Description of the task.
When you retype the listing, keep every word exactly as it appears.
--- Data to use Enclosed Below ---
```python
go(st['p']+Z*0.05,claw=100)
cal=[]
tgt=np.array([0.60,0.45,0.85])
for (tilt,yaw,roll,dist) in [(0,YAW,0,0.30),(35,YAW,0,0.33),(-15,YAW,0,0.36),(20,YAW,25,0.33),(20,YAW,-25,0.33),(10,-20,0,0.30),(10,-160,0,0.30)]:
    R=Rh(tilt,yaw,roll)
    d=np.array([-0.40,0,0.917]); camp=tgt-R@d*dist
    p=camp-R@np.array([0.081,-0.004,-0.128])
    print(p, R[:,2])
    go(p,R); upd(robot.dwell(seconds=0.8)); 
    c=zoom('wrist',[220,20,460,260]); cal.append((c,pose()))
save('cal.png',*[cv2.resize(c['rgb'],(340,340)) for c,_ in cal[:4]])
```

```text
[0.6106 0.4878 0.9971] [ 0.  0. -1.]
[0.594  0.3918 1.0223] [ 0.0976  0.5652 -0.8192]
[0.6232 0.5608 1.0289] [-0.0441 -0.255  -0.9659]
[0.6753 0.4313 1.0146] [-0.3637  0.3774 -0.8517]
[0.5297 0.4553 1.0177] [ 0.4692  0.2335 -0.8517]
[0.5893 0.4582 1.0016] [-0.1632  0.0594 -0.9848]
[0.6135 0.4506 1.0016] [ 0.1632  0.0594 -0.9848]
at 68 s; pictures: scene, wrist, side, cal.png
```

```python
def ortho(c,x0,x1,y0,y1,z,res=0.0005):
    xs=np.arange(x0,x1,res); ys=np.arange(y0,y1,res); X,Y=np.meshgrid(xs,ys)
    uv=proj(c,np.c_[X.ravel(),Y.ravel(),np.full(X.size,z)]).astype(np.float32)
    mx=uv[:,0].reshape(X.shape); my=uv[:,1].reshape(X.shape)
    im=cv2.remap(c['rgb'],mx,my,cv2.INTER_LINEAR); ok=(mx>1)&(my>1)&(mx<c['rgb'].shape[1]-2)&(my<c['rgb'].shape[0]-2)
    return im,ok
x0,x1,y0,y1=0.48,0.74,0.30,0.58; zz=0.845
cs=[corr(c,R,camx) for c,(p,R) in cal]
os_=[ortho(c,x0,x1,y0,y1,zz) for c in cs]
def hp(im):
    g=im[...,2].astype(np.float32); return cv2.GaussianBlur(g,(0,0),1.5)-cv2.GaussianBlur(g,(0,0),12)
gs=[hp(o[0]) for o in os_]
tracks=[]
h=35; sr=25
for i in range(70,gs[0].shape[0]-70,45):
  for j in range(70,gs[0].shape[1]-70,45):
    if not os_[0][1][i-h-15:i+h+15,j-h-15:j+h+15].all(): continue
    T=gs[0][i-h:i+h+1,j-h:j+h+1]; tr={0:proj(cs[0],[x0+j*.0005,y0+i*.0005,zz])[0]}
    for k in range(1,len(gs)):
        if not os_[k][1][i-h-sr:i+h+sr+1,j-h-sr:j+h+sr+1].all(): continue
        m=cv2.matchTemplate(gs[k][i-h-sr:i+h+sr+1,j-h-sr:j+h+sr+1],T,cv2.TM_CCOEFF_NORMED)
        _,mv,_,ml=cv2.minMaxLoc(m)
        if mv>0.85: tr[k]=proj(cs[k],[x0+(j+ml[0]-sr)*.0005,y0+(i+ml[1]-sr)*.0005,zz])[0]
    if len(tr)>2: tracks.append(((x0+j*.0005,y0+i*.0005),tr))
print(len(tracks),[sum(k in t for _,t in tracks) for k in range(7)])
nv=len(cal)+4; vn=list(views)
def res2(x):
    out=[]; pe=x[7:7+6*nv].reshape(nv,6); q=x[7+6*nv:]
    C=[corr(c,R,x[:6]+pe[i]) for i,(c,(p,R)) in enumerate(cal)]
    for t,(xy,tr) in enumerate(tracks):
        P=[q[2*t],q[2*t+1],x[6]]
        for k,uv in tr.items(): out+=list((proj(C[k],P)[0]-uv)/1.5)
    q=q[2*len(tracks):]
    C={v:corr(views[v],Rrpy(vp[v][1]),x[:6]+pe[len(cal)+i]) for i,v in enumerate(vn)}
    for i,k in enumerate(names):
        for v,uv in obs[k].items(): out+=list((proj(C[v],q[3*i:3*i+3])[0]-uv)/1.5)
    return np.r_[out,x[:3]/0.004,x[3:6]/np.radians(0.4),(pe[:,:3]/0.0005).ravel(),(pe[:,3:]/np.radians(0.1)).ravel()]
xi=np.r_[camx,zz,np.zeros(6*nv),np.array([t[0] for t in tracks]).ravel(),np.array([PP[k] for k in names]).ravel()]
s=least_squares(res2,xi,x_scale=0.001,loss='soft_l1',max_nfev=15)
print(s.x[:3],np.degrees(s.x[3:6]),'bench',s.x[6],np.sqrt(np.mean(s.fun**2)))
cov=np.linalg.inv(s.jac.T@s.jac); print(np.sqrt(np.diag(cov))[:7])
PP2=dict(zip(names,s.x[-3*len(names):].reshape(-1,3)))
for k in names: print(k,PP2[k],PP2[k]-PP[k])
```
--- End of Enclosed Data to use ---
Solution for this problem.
```python
go(st['p']+Z*0.05,claw=100)
cal=[]
tgt=np.array([0.60,0.45,0.85])
for (tilt,yaw,roll,dist) in [(0,YAW,0,0.30),(35,YAW,0,0.33),(-15,YAW,0,0.36),(20,YAW,25,0.33),(20,YAW,-25,0.33),(10,-20,0,0.30),(10,-160,0,0.30)]:
    R=Rh(tilt,yaw,roll)
    d=np.array([-0.40,0,0.917]); camp=tgt-R@d*dist
    p=camp-R@np.array([0.081,-0.004,-0.128])
    print(p, R[:,2])
    go(p,R); upd(robot.dwell(seconds=0.8)); 
    c=zoom('wrist',[220,20,460,260]); cal.append((c,pose()))
save('cal.png',*[cv2.resize(c['rgb'],(340,340)) for c,_ in cal[:4]])
```

```text
[0.6106 0.4878 0.9971] [ 0.  0. -1.]
[0.594  0.3918 1.0223] [ 0.0976  0.5652 -0.8192]
[0.6232 0.5608 1.0289] [-0.0441 -0.255  -0.9659]
[0.6753 0.4313 1.0146] [-0.3637  0.3774 -0.8517]
[0.5297 0.4553 1.0177] [ 0.4692  0.2335 -0.8517]
[0.5893 0.4582 1.0016] [-0.1632  0.0594 -0.9848]
[0.6135 0.4506 1.0016] [ 0.1632  0.0594 -0.9848]
at 68 s; pictures: scene, wrist, side, cal.png
```

```python
def ortho(c,x0,x1,y0,y1,z,res=0.0005):
    xs=np.arange(x0,x1,res); ys=np.arange(y0,y1,res); X,Y=np.meshgrid(xs,ys)
    uv=proj(c,np.c_[X.ravel(),Y.ravel(),np.full(X.size,z)]).astype(np.float32)
    mx=uv[:,0].reshape(X.shape); my=uv[:,1].reshape(X.shape)
    im=cv2.remap(c['rgb'],mx,my,cv2.INTER_LINEAR); ok=(mx>1)&(my>1)&(mx<c['rgb'].shape[1]-2)&(my<c['rgb'].shape[0]-2)
    return im,ok
x0,x1,y0,y1=0.48,0.74,0.30,0.58; zz=0.845
cs=[corr(c,R,camx) for c,(p,R) in cal]
os_=[ortho(c,x0,x1,y0,y1,zz) for c in cs]
def hp(im):
    g=im[...,2].astype(np.float32); return cv2.GaussianBlur(g,(0,0),1.5)-cv2.GaussianBlur(g,(0,0),12)
gs=[hp(o[0]) for o in os_]
tracks=[]
h=35; sr=25
for i in range(70,gs[0].shape[0]-70,45):
  for j in range(70,gs[0].shape[1]-70,45):
    if not os_[0][1][i-h-15:i+h+15,j-h-15:j+h+15].all(): continue
    T=gs[0][i-h:i+h+1,j-h:j+h+1]; tr={0:proj(cs[0],[x0+j*.0005,y0+i*.0005,zz])[0]}
    for k in range(1,len(gs)):
        if not os_[k][1][i-h-sr:i+h+sr+1,j-h-sr:j+h+sr+1].all(): continue
        m=cv2.matchTemplate(gs[k][i-h-sr:i+h+sr+1,j-h-sr:j+h+sr+1],T,cv2.TM_CCOEFF_NORMED)
        _,mv,_,ml=cv2.minMaxLoc(m)
        if mv>0.85: tr[k]=proj(cs[k],[x0+(j+ml[0]-sr)*.0005,y0+(i+ml[1]-sr)*.0005,zz])[0]
    if len(tr)>2: tracks.append(((x0+j*.0005,y0+i*.0005),tr))
print(len(tracks),[sum(k in t for _,t in tracks) for k in range(7)])
nv=len(cal)+4; vn=list(views)
def res2(x):
    out=[]; pe=x[7:7+6*nv].reshape(nv,6); q=x[7+6*nv:]
    C=[corr(c,R,x[:6]+pe[i]) for i,(c,(p,R)) in enumerate(cal)]
    for t,(xy,tr) in enumerate(tracks):
        P=[q[2*t],q[2*t+1],x[6]]
        for k,uv in tr.items(): out+=list((proj(C[k],P)[0]-uv)/1.5)
    q=q[2*len(tracks):]
    C={v:corr(views[v],Rrpy(vp[v][1]),x[:6]+pe[len(cal)+i]) for i,v in enumerate(vn)}
    for i,k in enumerate(names):
        for v,uv in obs[k].items(): out+=list((proj(C[v],q[3*i:3*i+3])[0]-uv)/1.5)
    return np.r_[out,x[:3]/0.004,x[3:6]/np.radians(0.4),(pe[:,:3]/0.0005).ravel(),(pe[:,3:]/np.radians(0.1)).ravel()]
xi=np.r_[camx,zz,np.zeros(6*nv),np.array([t[0] for t in tracks]).ravel(),np.array([PP[k] for k in names]).ravel()]
s=least_squares(res2,xi,x_scale=0.001,loss='soft_l1',max_nfev=15)
print(s.x[:3],np.degrees(s.x[3:6]),'bench',s.x[6],np.sqrt(np.mean(s.fun**2)))
cov=np.linalg.inv(s.jac.T@s.jac); print(np.sqrt(np.diag(cov))[:7])
PP2=dict(zip(names,s.x[-3*len(names):].reshape(-1,3)))
for k in names: print(k,PP2[k],PP2[k]-PP[k])
```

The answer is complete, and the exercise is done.